Никого не забрали после Двадцатого съезда, никого не пригребли во время реабилитаций, ни о ком не вспомнили, когда выкинули кровавого Иоську из мавзолея. Давным-давно выданная индульгенция сохранила силу – за действительные злодеяния спрашивать не с кого, не о чем и некому.
Всех увел унылый крысолов…
Вспоминая об этом, я легче пережил страх поездки в лифте, тем более что мне почему-то не так страшно сорваться в утлой кабинке, когда она ползет вверх, а не стремительно проваливается в тесном стволе шахты к центру земли.
Захлопнув бронированную дверь лифта, огляделся на огромной лестничной клетке. Двери шести квартир.

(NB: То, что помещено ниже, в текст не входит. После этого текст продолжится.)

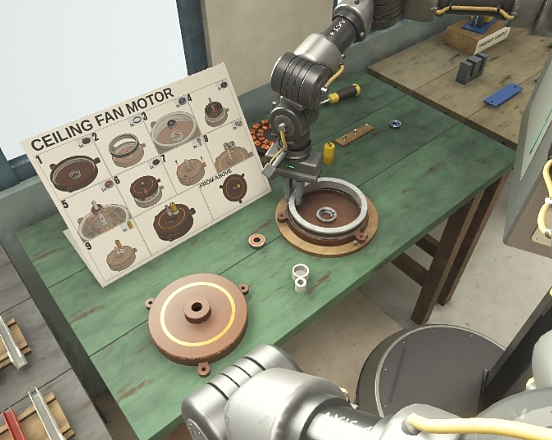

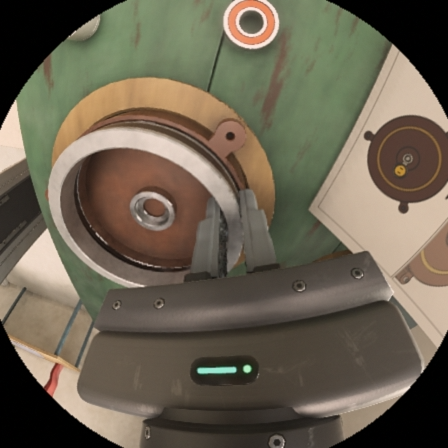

Господи, каких шесть романов пропадают в сумраке и тишине подъезда! Ведь вся литература, возникшая после того, как подох Иоська Кровавый, поведала только о жертвах этого мира кошмаров. Ни у кого не оказалось сил, знания или возможности написать о тех, кто этот мир построил и запустил в работу. А ведь они – истязатели и мученики – нерасторжимое двуединство нашей жизни, нельзя понять нашего существования, не зная лиц мучителей, радостно подрядившихся за харчи, хромовые сапоги и призрачную власть пролить море людской крови.